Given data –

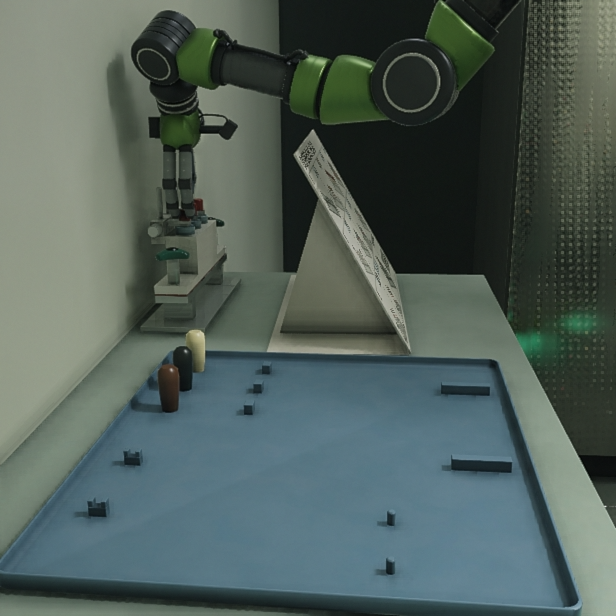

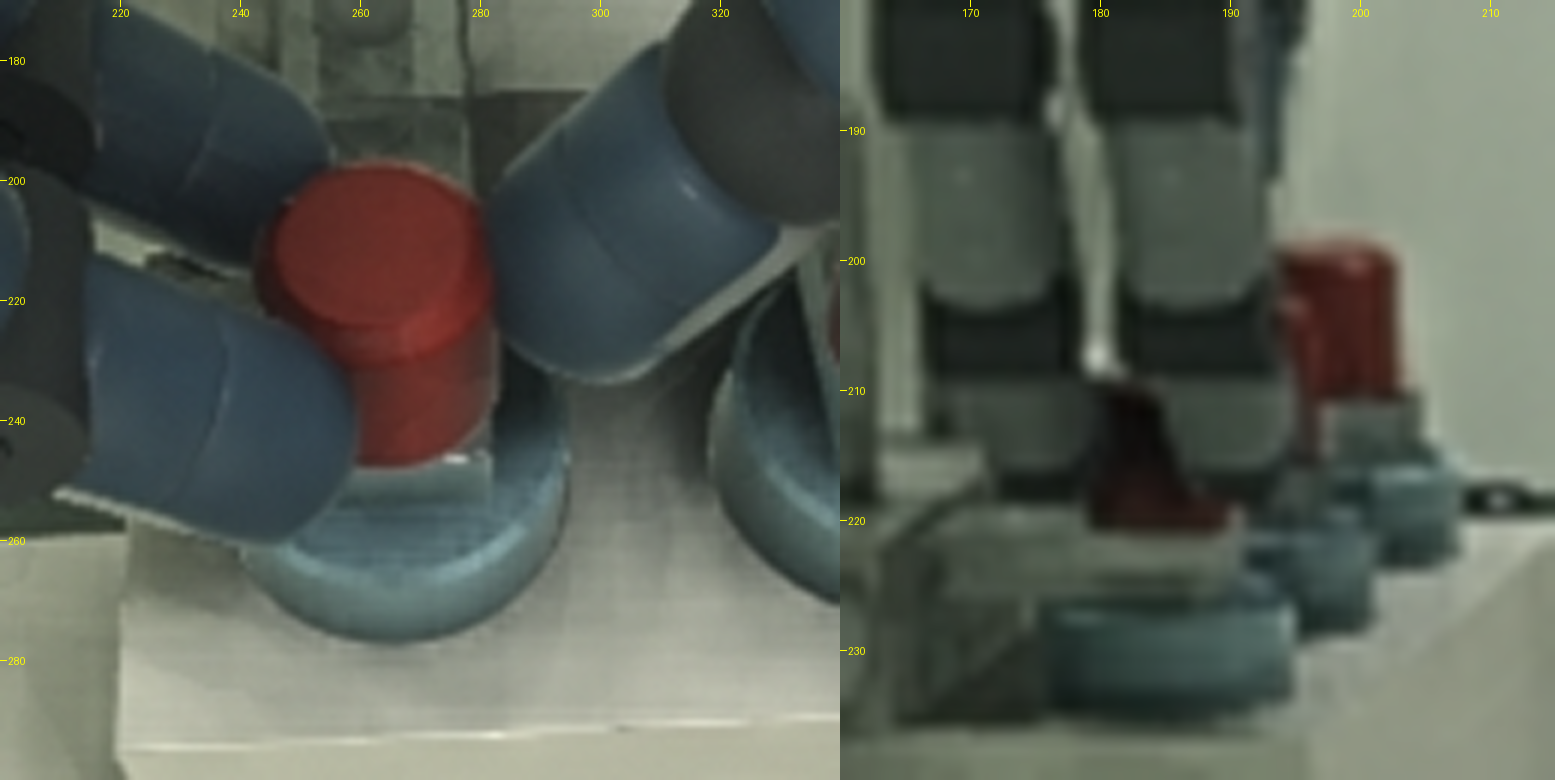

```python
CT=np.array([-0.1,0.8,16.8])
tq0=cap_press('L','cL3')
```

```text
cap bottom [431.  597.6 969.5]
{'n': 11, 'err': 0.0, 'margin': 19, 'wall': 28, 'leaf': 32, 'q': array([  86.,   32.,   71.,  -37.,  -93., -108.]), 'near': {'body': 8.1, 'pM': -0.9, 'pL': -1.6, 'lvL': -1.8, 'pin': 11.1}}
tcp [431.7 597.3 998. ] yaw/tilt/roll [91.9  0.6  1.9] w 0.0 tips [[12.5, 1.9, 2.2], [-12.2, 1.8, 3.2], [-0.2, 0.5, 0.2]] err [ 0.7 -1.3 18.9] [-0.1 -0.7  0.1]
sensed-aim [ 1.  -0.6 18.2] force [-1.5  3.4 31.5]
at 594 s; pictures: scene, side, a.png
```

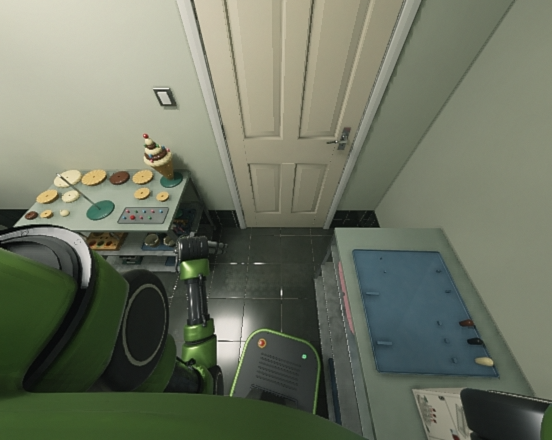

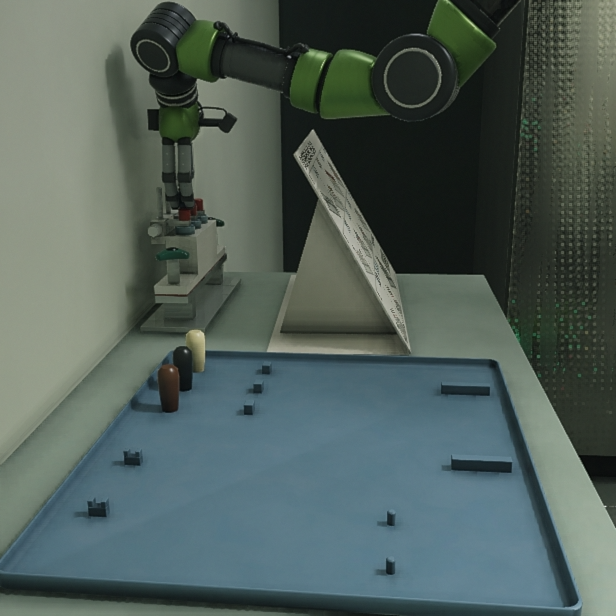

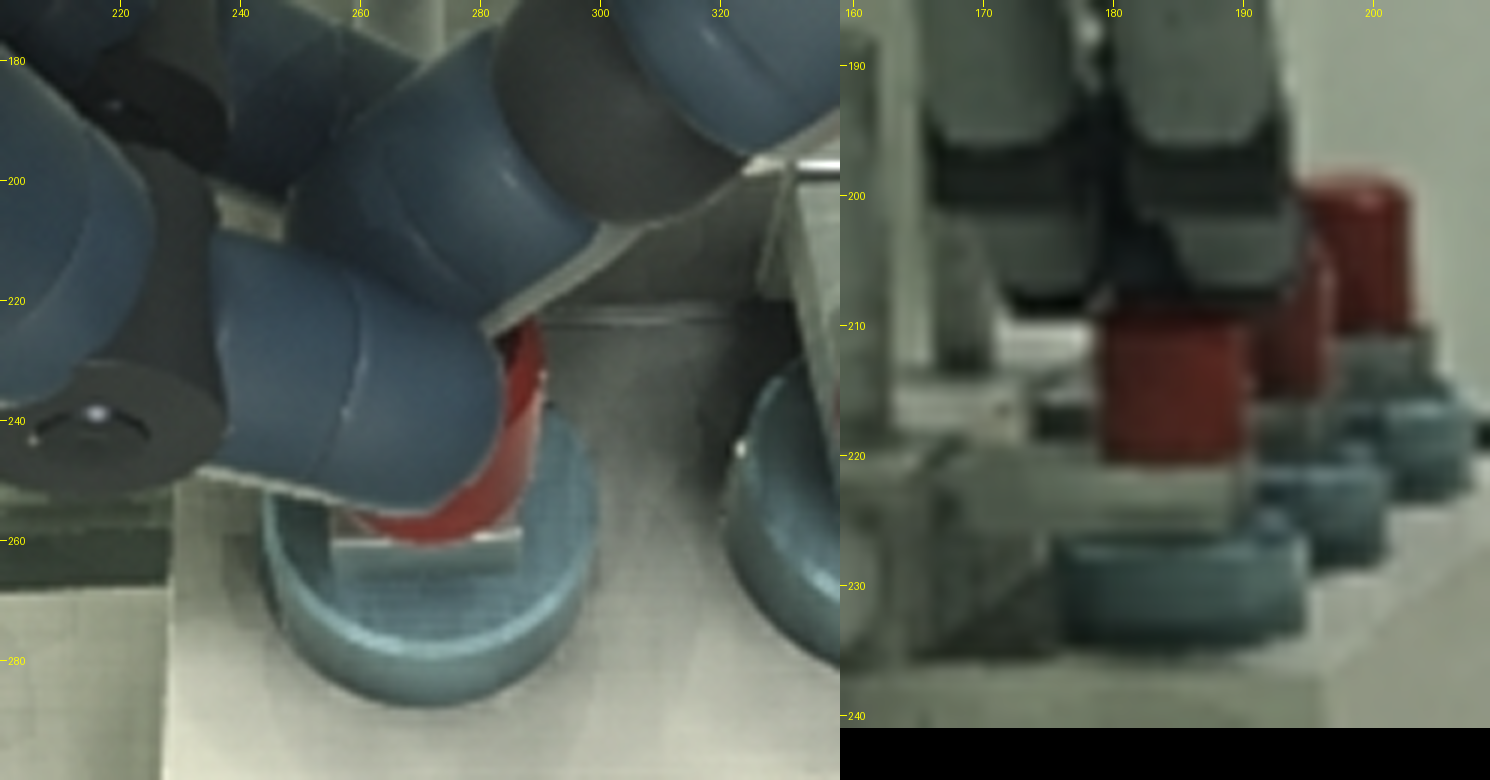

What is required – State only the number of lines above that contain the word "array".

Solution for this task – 2